No seu histórico diálogo com o roteirista de cinema Jean-Claude Carrière, o escritor e filósofo italiano Umberto Eco faz uma candente defesa do livro no seu formato tradicional, em papel: “O livro é como a colher, o martelo, a roda ou a tesoura: uma vez inventados, não podem ser aprimorados”.
Será? Deixemos, por ora, o livro de lado e vamos aos modelos comparativos.
A colher. Contam os historiadores que ela nasceu depois da faca e antes do garfo, já com a finalidade específica de servir como instrumento de alimentação e com o seu formato de concha. Mas foi aprimorada, sim. E não apenas porque evoluiu de madeira, pedra e marfim para o metal. Como todos sabemos, virou também aviãozinho.
Ou será que aquele barbudo nunca foi bebê?
Já o martelo, senhor Eco, teve uma evolução notável e reconhecida. Nasceu rudimentar, é verdade, usado pelos nossos antepassados pré-históricos para quebrar pedras e crânios de inimigos, mas em pouco tempo ganhou características humanas, inclusive na nomenclatura de suas partes: olho, cabeça, orelha e unha. Além disso, virou símbolo ideológico ao lado de sua irmã foice, conjunto que representa o trabalho industrial e o trabalho agrícola. Nesse sentido, cabe reconhecer, ainda não há consenso se foi evolução ou involução.

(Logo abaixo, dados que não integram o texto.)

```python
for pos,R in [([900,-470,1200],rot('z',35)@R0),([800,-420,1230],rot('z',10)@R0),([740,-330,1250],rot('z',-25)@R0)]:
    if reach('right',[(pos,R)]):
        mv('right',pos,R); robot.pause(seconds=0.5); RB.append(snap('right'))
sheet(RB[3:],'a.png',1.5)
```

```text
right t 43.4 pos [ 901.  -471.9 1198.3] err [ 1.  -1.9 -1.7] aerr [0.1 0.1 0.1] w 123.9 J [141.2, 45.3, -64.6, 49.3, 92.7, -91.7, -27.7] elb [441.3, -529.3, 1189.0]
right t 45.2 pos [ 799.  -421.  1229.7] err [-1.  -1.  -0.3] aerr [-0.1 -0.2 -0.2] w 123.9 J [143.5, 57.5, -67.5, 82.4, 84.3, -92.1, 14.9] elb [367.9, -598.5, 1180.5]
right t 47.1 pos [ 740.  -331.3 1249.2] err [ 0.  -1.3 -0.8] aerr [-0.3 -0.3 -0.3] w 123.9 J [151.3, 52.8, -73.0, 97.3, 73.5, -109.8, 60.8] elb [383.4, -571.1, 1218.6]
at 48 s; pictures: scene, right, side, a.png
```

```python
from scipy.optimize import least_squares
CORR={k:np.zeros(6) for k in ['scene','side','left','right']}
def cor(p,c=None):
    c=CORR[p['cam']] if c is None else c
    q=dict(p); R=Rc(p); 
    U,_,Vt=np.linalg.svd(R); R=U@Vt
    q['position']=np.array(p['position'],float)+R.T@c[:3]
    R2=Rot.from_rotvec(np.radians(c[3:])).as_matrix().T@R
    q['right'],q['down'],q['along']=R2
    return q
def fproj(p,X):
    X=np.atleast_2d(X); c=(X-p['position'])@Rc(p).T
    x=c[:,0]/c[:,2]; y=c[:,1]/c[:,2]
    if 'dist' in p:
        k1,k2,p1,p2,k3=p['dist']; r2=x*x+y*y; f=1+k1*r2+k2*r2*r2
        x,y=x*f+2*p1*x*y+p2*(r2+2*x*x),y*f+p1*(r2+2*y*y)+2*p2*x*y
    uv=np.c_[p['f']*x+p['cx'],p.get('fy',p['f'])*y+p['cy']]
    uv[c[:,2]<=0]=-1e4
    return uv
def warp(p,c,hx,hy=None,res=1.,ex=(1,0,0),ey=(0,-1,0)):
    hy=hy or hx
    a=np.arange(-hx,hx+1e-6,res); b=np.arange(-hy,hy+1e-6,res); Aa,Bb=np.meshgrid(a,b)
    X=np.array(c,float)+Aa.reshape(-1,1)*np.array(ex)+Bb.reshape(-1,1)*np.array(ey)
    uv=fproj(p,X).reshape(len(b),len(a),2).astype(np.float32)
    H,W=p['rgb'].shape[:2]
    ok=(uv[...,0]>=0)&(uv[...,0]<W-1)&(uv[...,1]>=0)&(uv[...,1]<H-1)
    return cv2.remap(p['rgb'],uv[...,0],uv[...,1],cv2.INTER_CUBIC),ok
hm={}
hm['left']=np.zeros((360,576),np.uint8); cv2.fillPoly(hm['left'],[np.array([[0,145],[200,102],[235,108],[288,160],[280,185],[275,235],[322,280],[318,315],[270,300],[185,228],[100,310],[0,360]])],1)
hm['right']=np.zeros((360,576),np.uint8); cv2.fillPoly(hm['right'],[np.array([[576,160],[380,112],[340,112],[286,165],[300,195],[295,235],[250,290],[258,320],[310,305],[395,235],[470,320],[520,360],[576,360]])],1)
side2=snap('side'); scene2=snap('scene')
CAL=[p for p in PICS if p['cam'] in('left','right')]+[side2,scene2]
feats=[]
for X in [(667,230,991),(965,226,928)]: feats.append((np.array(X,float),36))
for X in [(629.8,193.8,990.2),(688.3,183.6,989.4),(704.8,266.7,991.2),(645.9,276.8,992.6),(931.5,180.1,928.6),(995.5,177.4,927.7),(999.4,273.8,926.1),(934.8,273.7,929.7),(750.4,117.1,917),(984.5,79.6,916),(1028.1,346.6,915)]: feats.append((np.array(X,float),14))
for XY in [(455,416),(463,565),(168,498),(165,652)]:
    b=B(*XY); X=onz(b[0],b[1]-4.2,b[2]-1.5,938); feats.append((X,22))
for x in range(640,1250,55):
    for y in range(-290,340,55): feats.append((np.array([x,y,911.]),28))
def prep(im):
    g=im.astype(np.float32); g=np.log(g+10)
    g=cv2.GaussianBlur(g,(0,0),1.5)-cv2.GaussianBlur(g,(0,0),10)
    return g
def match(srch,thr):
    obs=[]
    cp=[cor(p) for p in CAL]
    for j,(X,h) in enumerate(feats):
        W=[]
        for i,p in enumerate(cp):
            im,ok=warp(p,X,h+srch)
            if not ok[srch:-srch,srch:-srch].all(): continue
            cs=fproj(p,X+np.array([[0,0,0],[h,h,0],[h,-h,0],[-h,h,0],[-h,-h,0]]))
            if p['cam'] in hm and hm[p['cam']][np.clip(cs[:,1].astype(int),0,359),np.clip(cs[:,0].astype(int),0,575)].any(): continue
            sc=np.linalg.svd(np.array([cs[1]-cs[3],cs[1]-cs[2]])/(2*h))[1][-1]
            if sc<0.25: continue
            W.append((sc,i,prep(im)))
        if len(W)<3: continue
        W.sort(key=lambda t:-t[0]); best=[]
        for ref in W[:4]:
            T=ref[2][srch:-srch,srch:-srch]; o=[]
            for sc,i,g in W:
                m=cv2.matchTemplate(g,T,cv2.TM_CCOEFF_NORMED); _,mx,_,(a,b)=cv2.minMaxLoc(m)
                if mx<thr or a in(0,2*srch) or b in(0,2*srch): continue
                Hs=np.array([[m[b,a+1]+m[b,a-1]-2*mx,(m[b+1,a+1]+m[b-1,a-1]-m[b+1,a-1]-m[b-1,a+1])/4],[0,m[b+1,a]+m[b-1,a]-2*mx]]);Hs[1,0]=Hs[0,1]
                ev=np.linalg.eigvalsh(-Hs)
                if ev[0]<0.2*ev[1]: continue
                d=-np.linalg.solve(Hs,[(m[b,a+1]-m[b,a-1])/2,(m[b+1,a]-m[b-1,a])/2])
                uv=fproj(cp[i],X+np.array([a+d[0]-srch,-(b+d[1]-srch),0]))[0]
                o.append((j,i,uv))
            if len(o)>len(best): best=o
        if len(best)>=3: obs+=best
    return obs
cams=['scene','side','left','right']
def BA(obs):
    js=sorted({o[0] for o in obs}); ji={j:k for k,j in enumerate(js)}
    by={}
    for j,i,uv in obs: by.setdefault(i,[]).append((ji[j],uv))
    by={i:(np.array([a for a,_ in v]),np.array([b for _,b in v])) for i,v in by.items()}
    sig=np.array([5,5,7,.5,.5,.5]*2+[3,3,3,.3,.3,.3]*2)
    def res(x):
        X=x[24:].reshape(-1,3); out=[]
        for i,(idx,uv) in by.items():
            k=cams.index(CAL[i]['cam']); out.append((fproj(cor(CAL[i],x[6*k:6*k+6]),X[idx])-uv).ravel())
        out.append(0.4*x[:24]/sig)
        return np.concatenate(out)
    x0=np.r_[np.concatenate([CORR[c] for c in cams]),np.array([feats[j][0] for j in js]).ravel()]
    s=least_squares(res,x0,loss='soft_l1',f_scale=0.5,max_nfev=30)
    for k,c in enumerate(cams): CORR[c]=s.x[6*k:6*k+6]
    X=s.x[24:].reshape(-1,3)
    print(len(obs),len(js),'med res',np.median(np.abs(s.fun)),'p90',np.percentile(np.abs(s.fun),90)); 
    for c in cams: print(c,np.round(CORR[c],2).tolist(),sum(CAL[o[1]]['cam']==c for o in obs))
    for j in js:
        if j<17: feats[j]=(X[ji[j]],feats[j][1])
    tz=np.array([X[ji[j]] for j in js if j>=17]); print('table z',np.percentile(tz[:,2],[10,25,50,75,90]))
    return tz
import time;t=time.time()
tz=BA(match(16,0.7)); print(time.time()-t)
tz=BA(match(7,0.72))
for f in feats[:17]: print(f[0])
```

A roda, sim, evoluiu muito, acho que nisso há concordância. E não foi só do carro dos Flinstones à Red Bull do Verstappen. É o objeto que deu velocidade à vida no planeta e que continua potencializando o trabalho humano, da máquina de costura ao computador. Adquiriu, inclusive, um sentido simbólico capaz de expressar sentimentos, como se pode ver na alegria de uma roda de samba e na fraternidade de uma roda de chimarrão.
E a tesoura? A tesoura corta o tecido com a maior facilidade; mas nenhuma tesoura do mundo cortará nossa amizade – diz um poema popular que evidencia bem o poder deste outro objeto perfeito citado pelo ilustre italiano. Tesouras abriram a própria existência como lâminas precárias destinadas a cortar cabelos e pelos de animais e fecham na atualidade como sofisticados instrumentos elétricos e cirúrgicos, em alguns casos manuseados até por robôs. Além disso, no admirável e assustador mundo novo dos emojis, a tesourinha tem vários significados, entre os quais o de que o usuário está cortando algo ou alguém de sua vida.
Muitos, infelizmente, estão cortando o livro – um objeto que precisa ser lido (e compreendido) para continuar perfeito.